Using government health and census data, the team compared breast cancer diagnosis between 1976-1978, before mammogram screening was widely used, with data in 2006-2008, when routine mammograms had become well established.
They found that the introduction of screening mammography in the United States has doubled the number of cases of early-stage breast cancer detected each year, but the rate at which women are diagnosed with late-stage cancer has only fallen by 8 percent.
“You see with mammography a dramatic increase in early-stage disease, but you don’t see much compensatory decrease in late-stage disease. That means you are finding a whole lot of early cancers that were never destined to become late-stage,” Welch said.
Welch said that mammogram screening is likely not doing much to catch cancers at an even earlier stage of the disease, when they are more treatable.
The researchers estimated that breast cancer was over diagnosed in 1.3 million U.S. women in the past 30 years. In 2008 alone, they estimated that breast cancer was over diagnosed in more than 70,000 women, accounting for 31 percent of all breast cancers diagnosed.
Welch said the findings cannot answer the question of whether women should get screened for breast cancer, nor does it suggest that there are no benefits, but the findings do challenge the assumption that mammograms are always a good idea.
“I can’t discount that there may be a tiny fraction of women who are helped by screening, but we can say it is very small - much smaller than conventional wisdom,” he said.
Others were quick to dismiss the findings, saying the study by Welch and Bleyer was fundamentally flawed because it underestimates the annual rate of breast cancer growth.
Dr. Debra Monticciolo, a spokeswoman for the American College of Radiology and president of Society of Breast Imaging, said the paper was an “extensive analysis based on false assumptions.”
For their analysis, the researchers assumed in their “best guess” estimate that breast cancer rates would remain fairly stable over the study period, increasing at a rate of about a quarter of a percent a year.
“They are off by a factor of 4,” said Monticciolo, who said the real figure is closer to 1 percent increase per year.
“If you recognize breast cancer had been increasing for 1 percent per year, there is no overdiagnosis.”
Welch dismissed the criticism as a “circling of the wagons” by a specialty group that is “simply not open” to consider that there might be any problems with mammography.
“It’s is a lot easier to make a simple (and misleading) case for screening, than it is to try to do better. But it is not in the best interest of our patients,” he said.
Dr.

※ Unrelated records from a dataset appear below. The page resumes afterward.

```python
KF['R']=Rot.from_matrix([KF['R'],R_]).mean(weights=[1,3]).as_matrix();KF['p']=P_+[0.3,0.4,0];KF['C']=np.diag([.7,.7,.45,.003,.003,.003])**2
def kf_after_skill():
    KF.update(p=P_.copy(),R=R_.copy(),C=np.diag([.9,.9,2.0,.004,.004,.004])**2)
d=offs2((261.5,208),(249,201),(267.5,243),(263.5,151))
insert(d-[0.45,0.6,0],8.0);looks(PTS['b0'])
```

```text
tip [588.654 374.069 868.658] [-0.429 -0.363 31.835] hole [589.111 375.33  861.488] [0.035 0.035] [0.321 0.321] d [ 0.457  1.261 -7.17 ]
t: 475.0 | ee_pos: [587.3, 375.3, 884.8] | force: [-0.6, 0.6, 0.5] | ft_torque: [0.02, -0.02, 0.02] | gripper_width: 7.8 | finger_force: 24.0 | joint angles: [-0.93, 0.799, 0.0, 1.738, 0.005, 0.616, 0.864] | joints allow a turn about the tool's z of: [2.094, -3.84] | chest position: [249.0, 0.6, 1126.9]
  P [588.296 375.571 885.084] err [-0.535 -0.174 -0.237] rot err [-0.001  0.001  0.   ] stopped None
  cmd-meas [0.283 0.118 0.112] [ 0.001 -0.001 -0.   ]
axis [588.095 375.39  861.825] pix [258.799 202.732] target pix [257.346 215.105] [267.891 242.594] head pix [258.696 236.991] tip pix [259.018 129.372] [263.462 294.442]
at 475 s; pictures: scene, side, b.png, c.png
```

Colin Begg of Memorial Sloan-Kettering Cancer Center of New York said he thinks the study makes a pretty good case for overdiagnosis, but he questions the authors’ assertion that the benefits of mammography are small.
“We have had umpteen randomized trials out there that show there is a mortality benefit of about 15 percent,” he said.
Begg said the authors are concerned that women are being encouraged to get mammograms when it may not be in their best interest, but he said all screening tests have risks as well as benefits.
Breast cancer is the second-leading cause of cancer death in women, exceeded only by lung cancer, according to the American Cancer Society.
“I’m assuming most women who get mammograms are vastly more concerned about preventing their death from breast cancer than they are about the false positives of mammography,” he said.